Mr Grisay, whose group manages £93billion of assets on behalf of investors, said there was “no doubt” that the sheer scale of Mr Madoff’s apparently fraudulent activities would undermine the trust of savers on this side of the Atlantic.

He said that the alleged fraud confessed to by the US financier raised big questions over due diligence among investors who had lost money in the scandal, particularly feeder funds and portfolios of hedge fund investors.

Mr Grisay, who said that F&C had no exposure to Mr Madoff or any vehicles related to him, said it was right that regulators at the US Securities and Exchange Commission had taken responsibility for their failures in the affair.

“To the extent that there has been a crisis of confidence in banks, there is absolutely the risk of a growing crisis of confidence in asset managers,” Mr Grisay said. “There will be a lot more people questioning the financial soundness of asset managers as well as their investment performance.”

Up to 100 jobs were put at risk at F&C yesterday as the UK fund manager embarked on a plan to cut costs by about £15 million a year.

Mr Grisay predicted a “serious recession” in the UK and gave warning of grim times ahead for fund managers for at least the next 12 months.

“Frankly, it is simple to see. There will be smaller inflows of assets because people are saving less, their appetite for risk is less, so there is less need for supporting staff,” he said.

His comments came as the fallout from what is thought to be Wall Street’s biggest investment fraud continued to reverberate across Europe.
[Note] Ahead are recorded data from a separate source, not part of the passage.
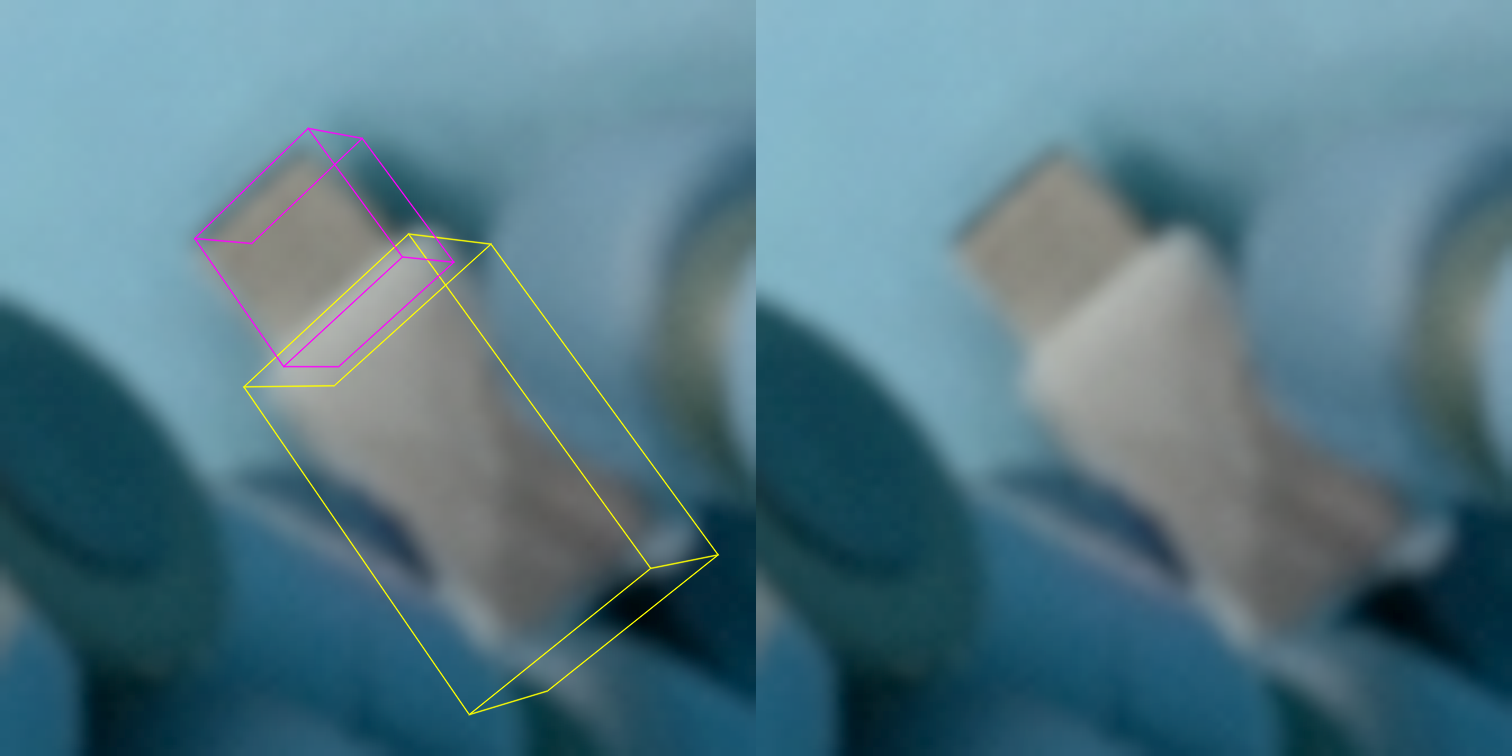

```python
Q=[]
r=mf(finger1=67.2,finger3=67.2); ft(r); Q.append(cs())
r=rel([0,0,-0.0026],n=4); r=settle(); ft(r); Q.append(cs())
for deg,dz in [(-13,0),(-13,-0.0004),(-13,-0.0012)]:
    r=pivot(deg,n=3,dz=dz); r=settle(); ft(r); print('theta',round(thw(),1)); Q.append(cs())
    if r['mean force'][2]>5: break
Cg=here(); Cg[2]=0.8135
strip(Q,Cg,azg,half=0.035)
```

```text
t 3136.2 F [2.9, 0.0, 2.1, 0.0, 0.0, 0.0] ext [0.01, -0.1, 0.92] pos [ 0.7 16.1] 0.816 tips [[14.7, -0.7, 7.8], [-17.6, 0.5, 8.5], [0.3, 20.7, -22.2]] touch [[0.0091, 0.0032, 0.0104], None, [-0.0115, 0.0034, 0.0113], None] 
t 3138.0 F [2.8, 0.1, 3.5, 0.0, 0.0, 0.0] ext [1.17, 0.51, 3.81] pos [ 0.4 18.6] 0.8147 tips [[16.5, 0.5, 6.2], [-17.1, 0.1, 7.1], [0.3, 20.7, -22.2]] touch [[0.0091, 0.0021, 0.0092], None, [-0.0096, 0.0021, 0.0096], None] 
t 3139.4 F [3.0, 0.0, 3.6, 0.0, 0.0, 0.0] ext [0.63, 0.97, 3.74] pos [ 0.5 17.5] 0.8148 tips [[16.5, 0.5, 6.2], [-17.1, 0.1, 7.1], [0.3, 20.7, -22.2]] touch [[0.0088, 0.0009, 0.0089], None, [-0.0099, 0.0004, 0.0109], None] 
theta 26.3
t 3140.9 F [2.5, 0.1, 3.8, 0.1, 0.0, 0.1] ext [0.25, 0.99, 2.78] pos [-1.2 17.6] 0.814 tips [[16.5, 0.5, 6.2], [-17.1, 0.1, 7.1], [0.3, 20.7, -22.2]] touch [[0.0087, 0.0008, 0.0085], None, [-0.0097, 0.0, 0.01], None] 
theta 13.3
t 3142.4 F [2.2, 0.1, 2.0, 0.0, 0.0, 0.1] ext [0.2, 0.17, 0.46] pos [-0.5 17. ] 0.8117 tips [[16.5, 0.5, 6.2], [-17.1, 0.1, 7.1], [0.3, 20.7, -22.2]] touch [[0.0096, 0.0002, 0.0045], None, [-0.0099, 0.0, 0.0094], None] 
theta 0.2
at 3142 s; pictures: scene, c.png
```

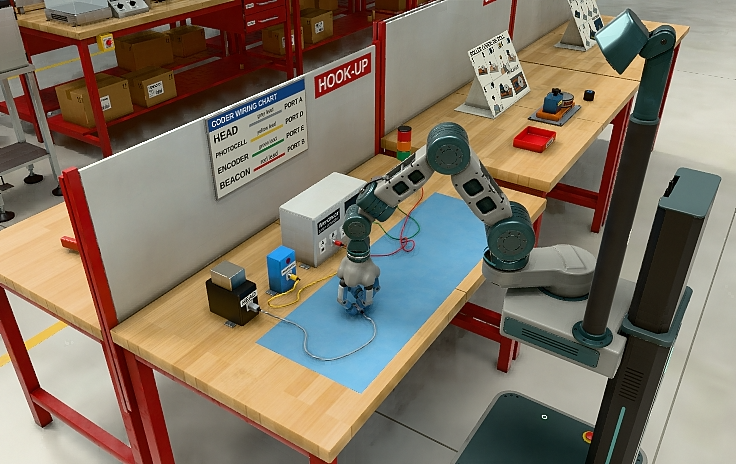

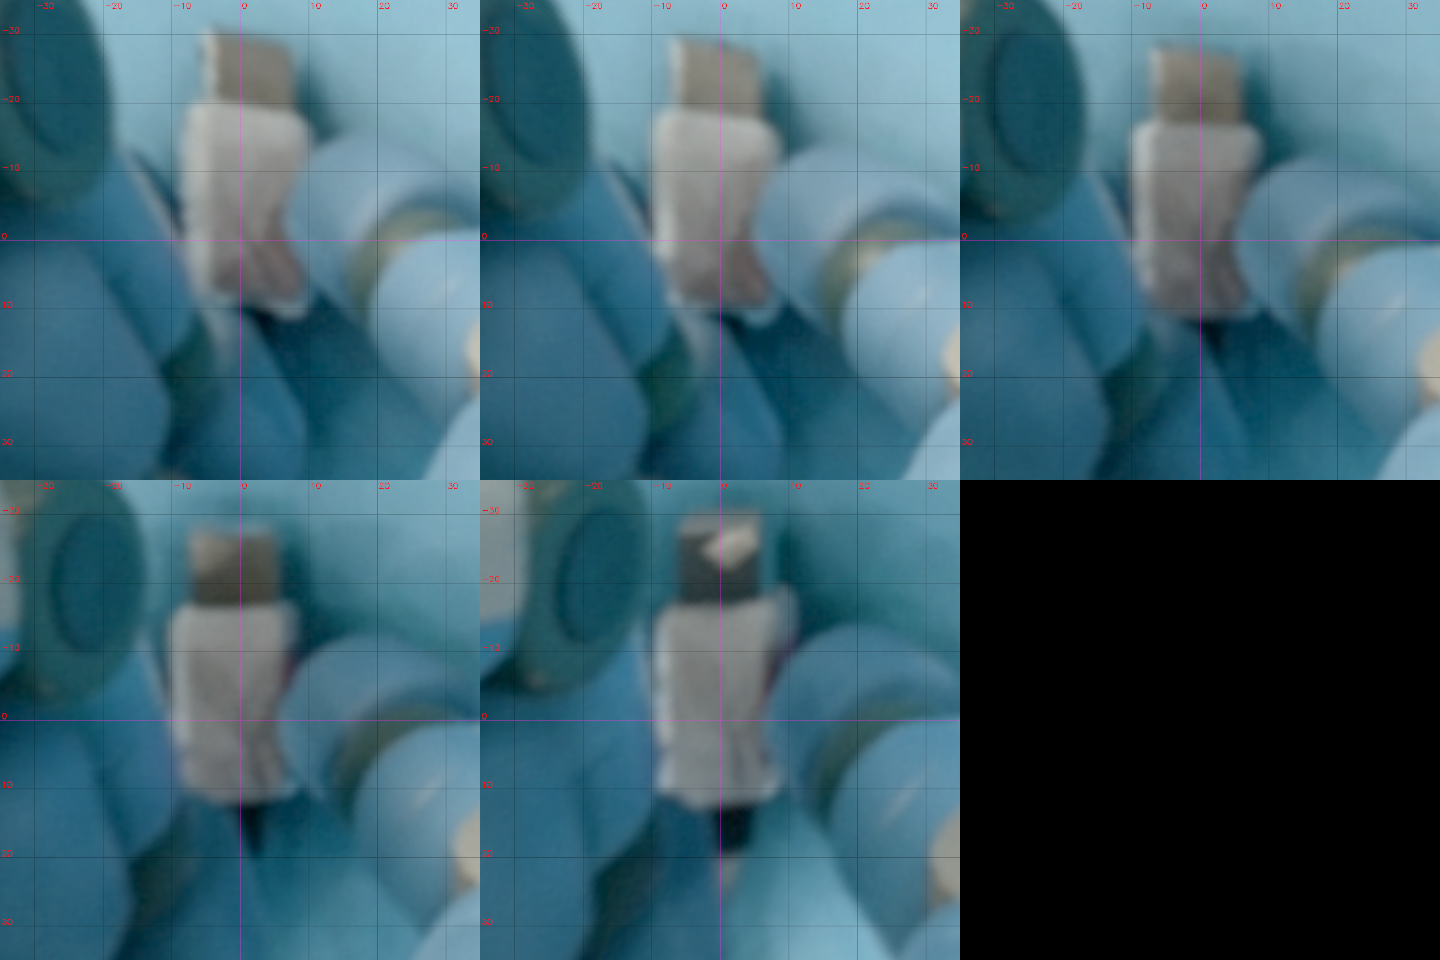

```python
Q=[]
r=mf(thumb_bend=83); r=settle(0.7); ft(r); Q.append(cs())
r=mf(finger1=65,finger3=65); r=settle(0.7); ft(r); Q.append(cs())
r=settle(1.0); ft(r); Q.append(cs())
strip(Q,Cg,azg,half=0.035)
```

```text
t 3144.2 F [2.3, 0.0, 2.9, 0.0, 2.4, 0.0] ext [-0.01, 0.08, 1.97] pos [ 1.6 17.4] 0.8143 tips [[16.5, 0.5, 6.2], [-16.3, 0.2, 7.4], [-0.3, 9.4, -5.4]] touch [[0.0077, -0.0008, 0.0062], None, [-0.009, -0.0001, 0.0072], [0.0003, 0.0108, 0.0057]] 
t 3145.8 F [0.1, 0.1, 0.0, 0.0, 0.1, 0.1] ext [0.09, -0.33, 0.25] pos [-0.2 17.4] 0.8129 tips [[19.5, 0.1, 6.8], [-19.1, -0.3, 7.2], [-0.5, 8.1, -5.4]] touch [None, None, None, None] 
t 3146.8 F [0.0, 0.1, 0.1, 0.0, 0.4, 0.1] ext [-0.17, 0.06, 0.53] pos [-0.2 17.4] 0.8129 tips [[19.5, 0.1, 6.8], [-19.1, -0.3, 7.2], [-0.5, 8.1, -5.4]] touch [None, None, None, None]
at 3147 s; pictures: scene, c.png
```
Royal Bank of Scotland, HSBC and RAB Capital have already admitted that they are facing losses after investing in Mr Madoff’s funds.

In France, the AMF, the market regulator, wrote to the country’s investment funds with advice about what to do if they found themselves exposed to the alleged Madoff scheme, suggesting that they suspend or temporarily close funds.

French financial institutions, including BNP Paribas, the country’s biggest bank, are facing losses on their exposure to the alleged fraud.

Fresh details of the human cost of the apparent Ponzi scheme, in which capital from new investors was used to pay interest to existing investors, also began to emerge yesterday. The pension fund operated by the Netherlands branch of Royal Dutch Shell said that it had a $45 million exposure to the alleged fraud. The fund, which manages the retirement savings of thousands of Shell workers, is in deficit.

The biggest individual corporate loser so far is Fairfield Greenwich, the American investment fund, which has admitted exposure of about $7.5 billion.